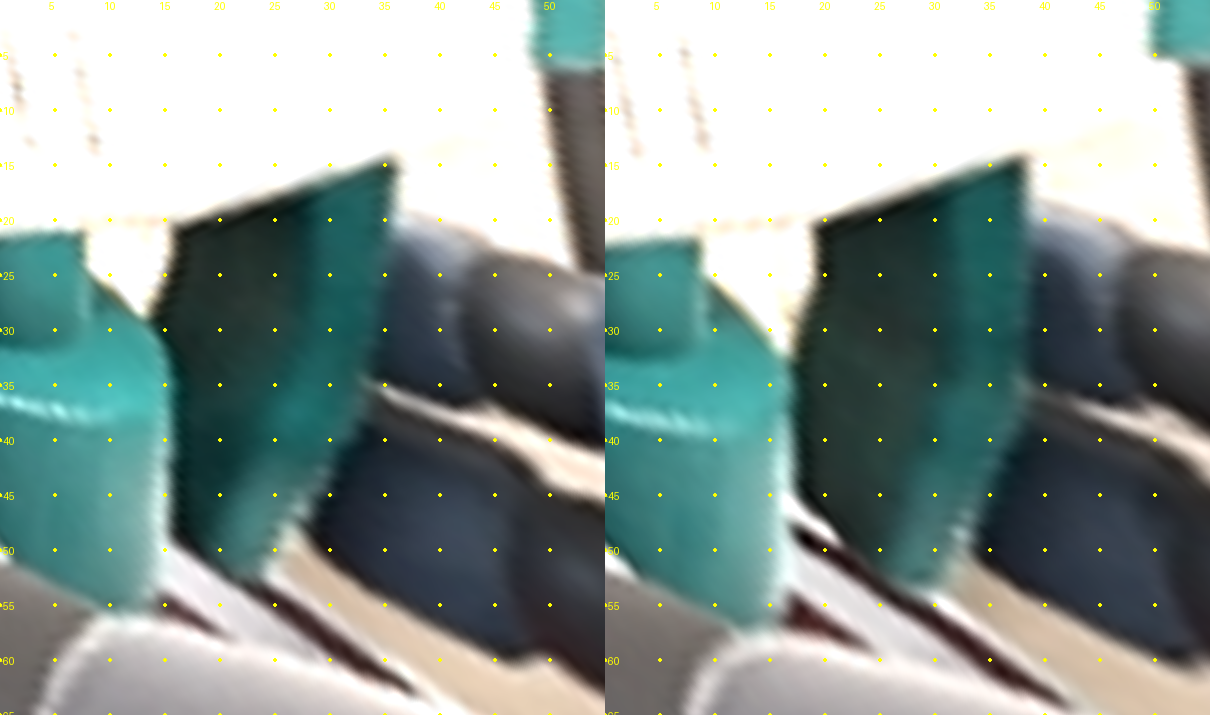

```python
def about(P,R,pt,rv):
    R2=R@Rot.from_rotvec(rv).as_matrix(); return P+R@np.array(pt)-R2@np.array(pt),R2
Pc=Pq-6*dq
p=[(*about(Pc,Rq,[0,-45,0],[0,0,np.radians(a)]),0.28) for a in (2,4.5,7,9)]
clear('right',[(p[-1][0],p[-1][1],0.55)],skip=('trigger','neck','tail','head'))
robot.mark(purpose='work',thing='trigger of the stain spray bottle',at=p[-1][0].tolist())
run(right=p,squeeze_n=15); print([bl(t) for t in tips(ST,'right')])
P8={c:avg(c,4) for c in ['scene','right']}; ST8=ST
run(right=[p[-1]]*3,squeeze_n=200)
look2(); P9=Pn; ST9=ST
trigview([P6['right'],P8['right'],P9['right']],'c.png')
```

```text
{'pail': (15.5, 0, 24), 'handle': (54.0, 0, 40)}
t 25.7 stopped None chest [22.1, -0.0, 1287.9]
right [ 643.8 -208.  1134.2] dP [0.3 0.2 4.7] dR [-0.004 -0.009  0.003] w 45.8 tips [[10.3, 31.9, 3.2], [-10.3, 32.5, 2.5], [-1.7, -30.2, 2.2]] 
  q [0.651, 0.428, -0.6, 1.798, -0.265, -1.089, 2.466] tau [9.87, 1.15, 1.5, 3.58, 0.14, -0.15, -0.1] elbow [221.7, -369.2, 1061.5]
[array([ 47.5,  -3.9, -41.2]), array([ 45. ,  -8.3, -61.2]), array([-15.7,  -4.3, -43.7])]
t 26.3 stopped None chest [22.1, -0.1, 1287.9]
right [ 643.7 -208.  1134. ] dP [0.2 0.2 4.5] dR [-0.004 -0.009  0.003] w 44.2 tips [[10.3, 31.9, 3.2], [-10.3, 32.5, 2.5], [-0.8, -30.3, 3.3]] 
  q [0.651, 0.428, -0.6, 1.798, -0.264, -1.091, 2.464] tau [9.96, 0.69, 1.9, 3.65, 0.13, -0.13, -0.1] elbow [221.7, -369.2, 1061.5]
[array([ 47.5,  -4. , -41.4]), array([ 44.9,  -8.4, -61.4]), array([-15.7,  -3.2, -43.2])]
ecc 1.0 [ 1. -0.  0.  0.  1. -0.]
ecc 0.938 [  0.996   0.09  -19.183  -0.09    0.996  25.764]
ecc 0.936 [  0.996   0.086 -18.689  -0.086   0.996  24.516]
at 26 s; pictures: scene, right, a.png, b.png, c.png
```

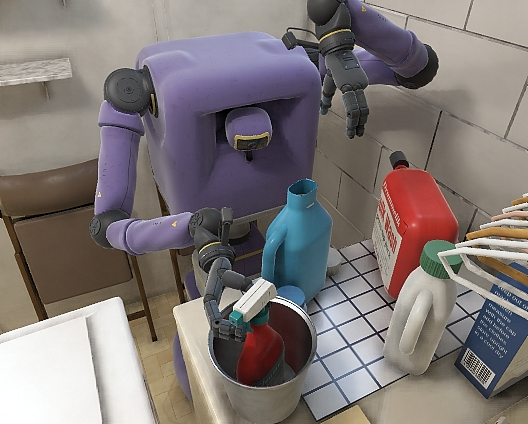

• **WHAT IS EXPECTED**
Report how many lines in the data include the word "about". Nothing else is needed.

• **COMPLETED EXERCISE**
2